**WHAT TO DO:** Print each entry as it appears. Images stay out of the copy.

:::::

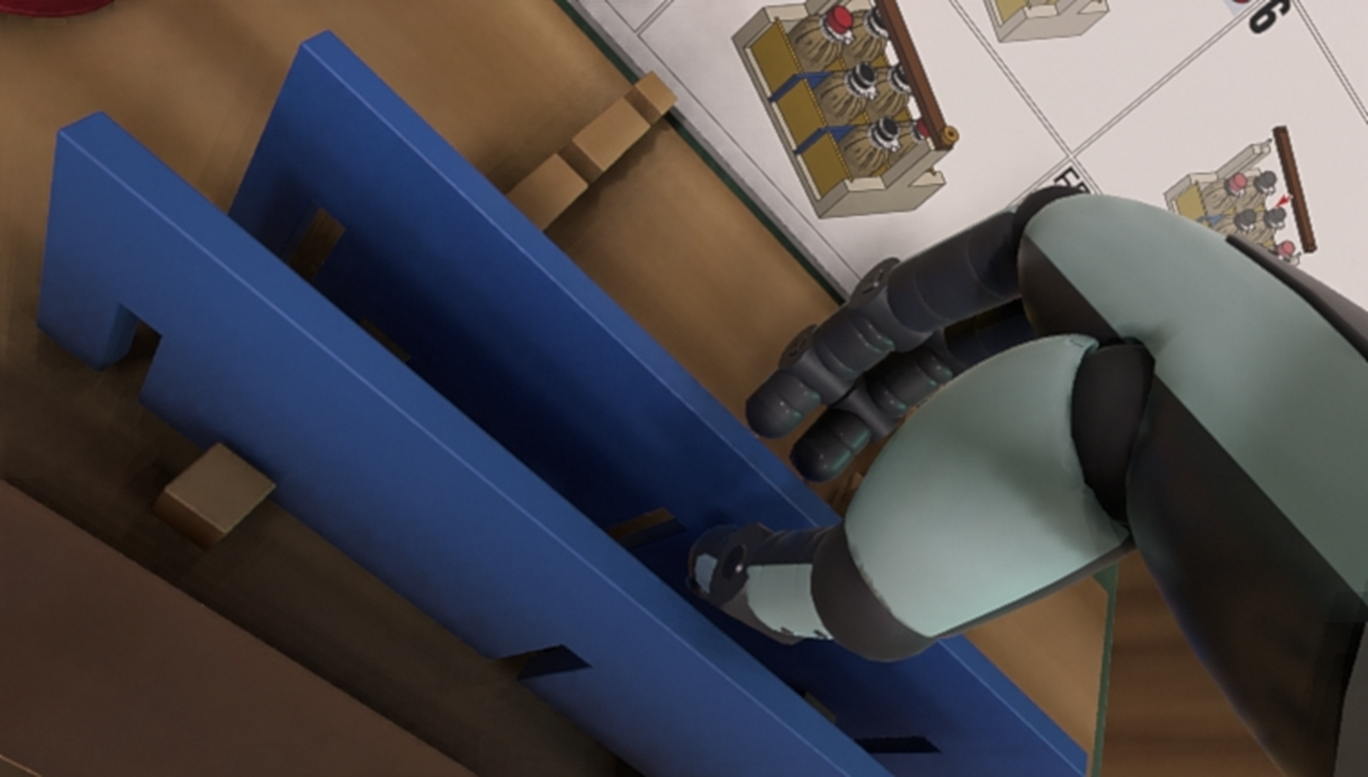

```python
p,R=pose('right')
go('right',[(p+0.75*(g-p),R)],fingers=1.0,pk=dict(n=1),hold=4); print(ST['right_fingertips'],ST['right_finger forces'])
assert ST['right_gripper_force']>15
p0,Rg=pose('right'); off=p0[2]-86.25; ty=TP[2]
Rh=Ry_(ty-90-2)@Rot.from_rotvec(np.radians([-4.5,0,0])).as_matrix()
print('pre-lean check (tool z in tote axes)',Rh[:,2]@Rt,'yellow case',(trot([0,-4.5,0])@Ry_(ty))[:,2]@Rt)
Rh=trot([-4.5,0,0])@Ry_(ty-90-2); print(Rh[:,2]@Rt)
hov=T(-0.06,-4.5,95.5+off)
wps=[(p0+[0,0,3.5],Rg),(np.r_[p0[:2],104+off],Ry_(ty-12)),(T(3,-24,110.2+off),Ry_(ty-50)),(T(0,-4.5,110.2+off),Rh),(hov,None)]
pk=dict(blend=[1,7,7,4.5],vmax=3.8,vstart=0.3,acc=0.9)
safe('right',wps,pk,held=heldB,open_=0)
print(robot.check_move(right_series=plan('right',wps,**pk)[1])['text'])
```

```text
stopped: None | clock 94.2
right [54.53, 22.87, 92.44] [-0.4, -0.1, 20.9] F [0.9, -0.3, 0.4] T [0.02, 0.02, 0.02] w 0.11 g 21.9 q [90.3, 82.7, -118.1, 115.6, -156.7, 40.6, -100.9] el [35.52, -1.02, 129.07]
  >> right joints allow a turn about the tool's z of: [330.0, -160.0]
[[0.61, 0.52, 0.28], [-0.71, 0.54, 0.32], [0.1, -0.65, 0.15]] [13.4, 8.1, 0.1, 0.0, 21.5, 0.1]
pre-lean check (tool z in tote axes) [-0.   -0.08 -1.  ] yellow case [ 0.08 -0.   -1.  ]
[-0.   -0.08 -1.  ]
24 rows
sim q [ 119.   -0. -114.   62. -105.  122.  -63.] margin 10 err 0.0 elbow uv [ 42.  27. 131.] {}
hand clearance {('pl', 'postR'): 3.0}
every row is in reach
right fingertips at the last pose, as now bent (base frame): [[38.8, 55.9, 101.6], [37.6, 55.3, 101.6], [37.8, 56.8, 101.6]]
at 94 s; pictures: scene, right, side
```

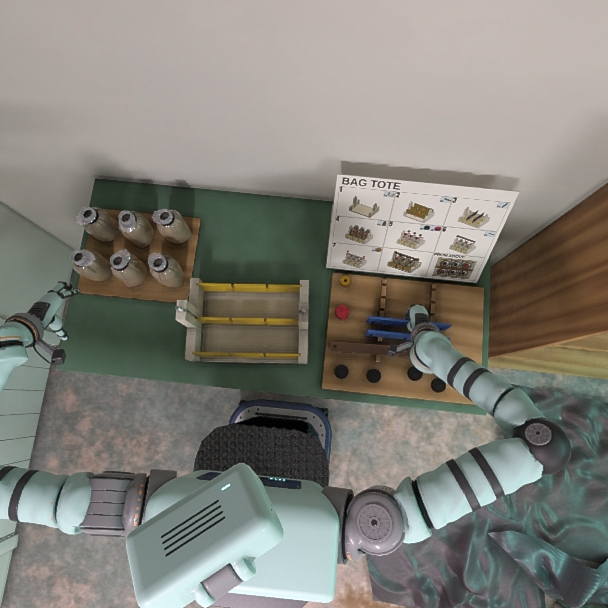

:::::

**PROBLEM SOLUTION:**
```python
p,R=pose('right')
go('right',[(p+0.75*(g-p),R)],fingers=1.0,pk=dict(n=1),hold=4); print(ST['right_fingertips'],ST['right_finger forces'])
assert ST['right_gripper_force']>15
p0,Rg=pose('right'); off=p0[2]-86.25; ty=TP[2]
Rh=Ry_(ty-90-2)@Rot.from_rotvec(np.radians([-4.5,0,0])).as_matrix()
print('pre-lean check (tool z in tote axes)',Rh[:,2]@Rt,'yellow case',(trot([0,-4.5,0])@Ry_(ty))[:,2]@Rt)
Rh=trot([-4.5,0,0])@Ry_(ty-90-2); print(Rh[:,2]@Rt)
hov=T(-0.06,-4.5,95.5+off)
wps=[(p0+[0,0,3.5],Rg),(np.r_[p0[:2],104+off],Ry_(ty-12)),(T(3,-24,110.2+off),Ry_(ty-50)),(T(0,-4.5,110.2+off),Rh),(hov,None)]
pk=dict(blend=[1,7,7,4.5],vmax=3.8,vstart=0.3,acc=0.9)
safe('right',wps,pk,held=heldB,open_=0)
print(robot.check_move(right_series=plan('right',wps,**pk)[1])['text'])
```

```text
stopped: None | clock 94.2
right [54.53, 22.87, 92.44] [-0.4, -0.1, 20.9] F [0.9, -0.3, 0.4] T [0.02, 0.02, 0.02] w 0.11 g 21.9 q [90.3, 82.7, -118.1, 115.6, -156.7, 40.6, -100.9] el [35.52, -1.02, 129.07]
  >> right joints allow a turn about the tool's z of: [330.0, -160.0]
[[0.61, 0.52, 0.28], [-0.71, 0.54, 0.32], [0.1, -0.65, 0.15]] [13.4, 8.1, 0.1, 0.0, 21.5, 0.1]
pre-lean check (tool z in tote axes) [-0.   -0.08 -1.  ] yellow case [ 0.08 -0.   -1.  ]
[-0.   -0.08 -1.  ]
24 rows
sim q [ 119.   -0. -114.   62. -105.  122.  -63.] margin 10 err 0.0 elbow uv [ 42.  27. 131.] {}
hand clearance {('pl', 'postR'): 3.0}
every row is in reach
right fingertips at the last pose, as now bent (base frame): [[38.8, 55.9, 101.6], [37.6, 55.3, 101.6], [37.8, 56.8, 101.6]]
at 94 s; pictures: scene, right, side
```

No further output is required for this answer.